SALT LAKE CITY — The average price for gasoline moved up in the Beehive State over the past four weeks.
The current price for a gallon of regular gasoline is $3.41 — up 14 cents from last month, but 15 cents lower than a year ago, according to AAA Utah. Only two states in the Mountain West region have prices lower than Utah — Wyoming at $3.32 and Montana at $3.36.
Of all the Utah cities surveyed, each reported hikes of at least 14 cents since last month, with St. George reporting the highest increase at 23 cents, followed by Moab at 20 cents.
Nationally, the average price is $3.70 per gallon — 10 cents higher than last month’s AAA gas report, but a dime less than a year ago. Hawaii reported the highest average price at $4.40 per gallon, with California recording the highest average price in the 48 contiguous states at $4.17 a gallon. Wyoming had the lowest average price in the country at $3.32.
“The steady increase in prices early this year was caused by refinery maintenance and infrastructure concerns rather than higher prices for crude oil,” said AAA Utah spokeswoman Rolayne Fairclough. “It is too early to say whether retail prices have peaked for the spring because there are refinery concerns and the transition to summer-blend gasoline is not complete.”
She said that even if prices do increase, AAA predicts that the national average price will likely crest lower and earlier than in recent years.
At the close of formal trading on Monday, West Texas Intermediate crude oil prices settled up 11 cents to $92.06 per barrel.
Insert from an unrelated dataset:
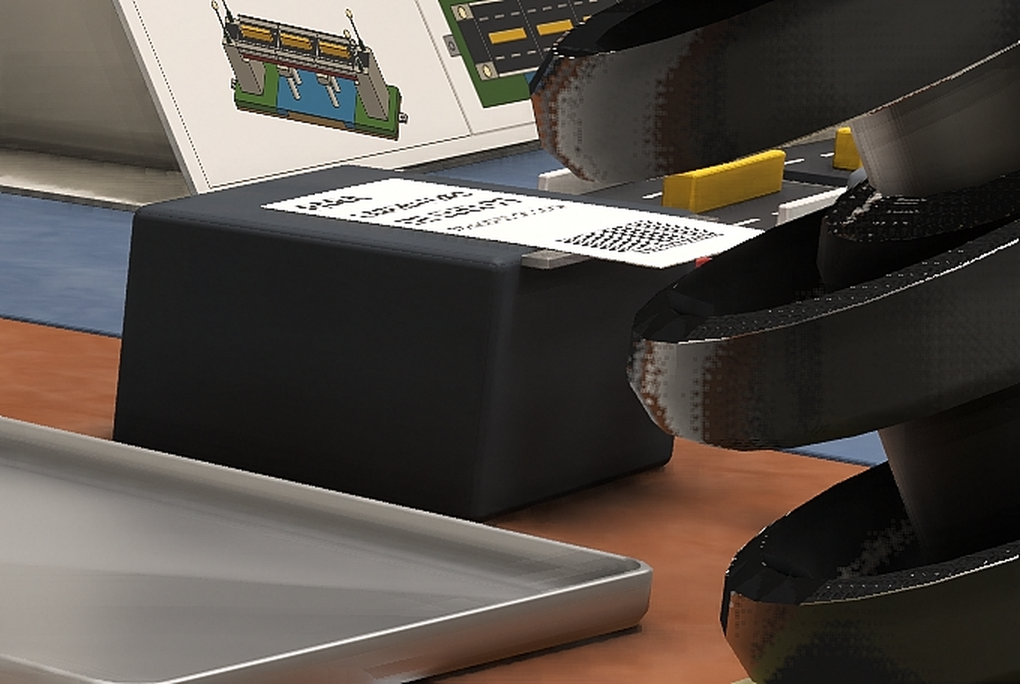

By comparison, on the nearest trading day in 2011 and 2012, West Texas Intermediate settled at $101.16 and $106.34 respectively, Fairclough explained.
These more expensive prices were driven by violence and geopolitical tensions overseas (Libya in 2011 and Iran in 2012), she said.
“Without similar concerns at the beginning of 2013, crude oil prices have been less expensive and volatile,” Fairclough added.